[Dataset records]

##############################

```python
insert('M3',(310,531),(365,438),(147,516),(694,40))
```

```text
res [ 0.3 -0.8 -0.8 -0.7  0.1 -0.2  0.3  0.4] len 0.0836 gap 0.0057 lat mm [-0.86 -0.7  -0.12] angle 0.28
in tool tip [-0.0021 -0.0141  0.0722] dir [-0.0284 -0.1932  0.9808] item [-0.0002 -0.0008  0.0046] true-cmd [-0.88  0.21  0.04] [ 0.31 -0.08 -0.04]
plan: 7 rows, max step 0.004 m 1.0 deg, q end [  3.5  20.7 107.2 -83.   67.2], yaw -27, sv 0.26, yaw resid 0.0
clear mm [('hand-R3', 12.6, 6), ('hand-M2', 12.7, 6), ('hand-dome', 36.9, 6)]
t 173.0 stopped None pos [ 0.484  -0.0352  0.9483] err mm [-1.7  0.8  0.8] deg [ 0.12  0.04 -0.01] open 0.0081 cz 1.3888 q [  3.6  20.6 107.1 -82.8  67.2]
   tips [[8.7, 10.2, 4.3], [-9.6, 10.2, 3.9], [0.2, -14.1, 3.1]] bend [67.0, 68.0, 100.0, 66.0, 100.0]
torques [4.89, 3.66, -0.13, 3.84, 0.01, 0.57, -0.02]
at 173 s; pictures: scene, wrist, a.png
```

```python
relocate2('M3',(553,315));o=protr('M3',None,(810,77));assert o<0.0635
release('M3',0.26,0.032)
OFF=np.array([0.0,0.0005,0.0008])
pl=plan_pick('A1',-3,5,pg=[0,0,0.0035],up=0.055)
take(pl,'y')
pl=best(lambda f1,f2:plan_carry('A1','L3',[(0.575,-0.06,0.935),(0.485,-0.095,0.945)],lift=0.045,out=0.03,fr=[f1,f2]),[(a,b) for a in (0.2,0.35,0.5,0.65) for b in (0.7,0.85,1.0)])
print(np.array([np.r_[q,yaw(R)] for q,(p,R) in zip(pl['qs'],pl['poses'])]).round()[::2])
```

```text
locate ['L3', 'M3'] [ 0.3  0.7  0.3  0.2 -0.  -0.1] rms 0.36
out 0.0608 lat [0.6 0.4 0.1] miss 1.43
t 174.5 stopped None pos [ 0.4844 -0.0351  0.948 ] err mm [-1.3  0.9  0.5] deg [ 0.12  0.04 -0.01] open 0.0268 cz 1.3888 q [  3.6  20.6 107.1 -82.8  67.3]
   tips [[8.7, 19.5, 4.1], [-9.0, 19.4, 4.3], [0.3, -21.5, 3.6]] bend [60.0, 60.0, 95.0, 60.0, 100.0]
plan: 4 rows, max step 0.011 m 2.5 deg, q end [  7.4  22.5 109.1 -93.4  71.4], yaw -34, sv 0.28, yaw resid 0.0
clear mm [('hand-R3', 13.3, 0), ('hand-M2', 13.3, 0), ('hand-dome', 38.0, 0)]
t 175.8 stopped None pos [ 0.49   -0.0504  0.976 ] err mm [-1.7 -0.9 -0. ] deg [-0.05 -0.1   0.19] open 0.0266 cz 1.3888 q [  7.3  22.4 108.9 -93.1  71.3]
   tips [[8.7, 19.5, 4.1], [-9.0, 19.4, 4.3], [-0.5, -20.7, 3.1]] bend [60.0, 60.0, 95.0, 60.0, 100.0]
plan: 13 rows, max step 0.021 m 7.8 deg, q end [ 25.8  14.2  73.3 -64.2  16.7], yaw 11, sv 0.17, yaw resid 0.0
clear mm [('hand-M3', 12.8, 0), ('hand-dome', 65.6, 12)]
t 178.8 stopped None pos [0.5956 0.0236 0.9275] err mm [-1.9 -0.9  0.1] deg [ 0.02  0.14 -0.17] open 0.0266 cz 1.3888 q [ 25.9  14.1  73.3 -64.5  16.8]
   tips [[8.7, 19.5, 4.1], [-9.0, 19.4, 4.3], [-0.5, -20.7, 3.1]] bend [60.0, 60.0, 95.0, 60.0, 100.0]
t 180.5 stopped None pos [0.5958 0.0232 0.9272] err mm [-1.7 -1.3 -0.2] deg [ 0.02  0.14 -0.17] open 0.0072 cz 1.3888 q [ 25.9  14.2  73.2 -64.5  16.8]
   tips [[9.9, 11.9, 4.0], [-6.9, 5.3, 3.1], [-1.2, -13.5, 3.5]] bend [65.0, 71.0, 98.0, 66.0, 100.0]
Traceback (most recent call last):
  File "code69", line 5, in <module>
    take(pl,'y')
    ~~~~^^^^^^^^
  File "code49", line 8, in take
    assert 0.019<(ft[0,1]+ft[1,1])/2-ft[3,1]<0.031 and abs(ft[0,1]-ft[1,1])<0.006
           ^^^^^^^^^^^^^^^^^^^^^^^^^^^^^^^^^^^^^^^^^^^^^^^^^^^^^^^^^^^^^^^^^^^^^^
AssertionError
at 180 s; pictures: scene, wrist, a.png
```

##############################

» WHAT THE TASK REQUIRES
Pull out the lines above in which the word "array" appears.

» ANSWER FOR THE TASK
OFF=np.array([0.0,0.0005,0.0008])
print(np.array([np.r_[q,yaw(R)] for q,(p,R) in zip(pl['qs'],pl['poses'])]).round()[::2])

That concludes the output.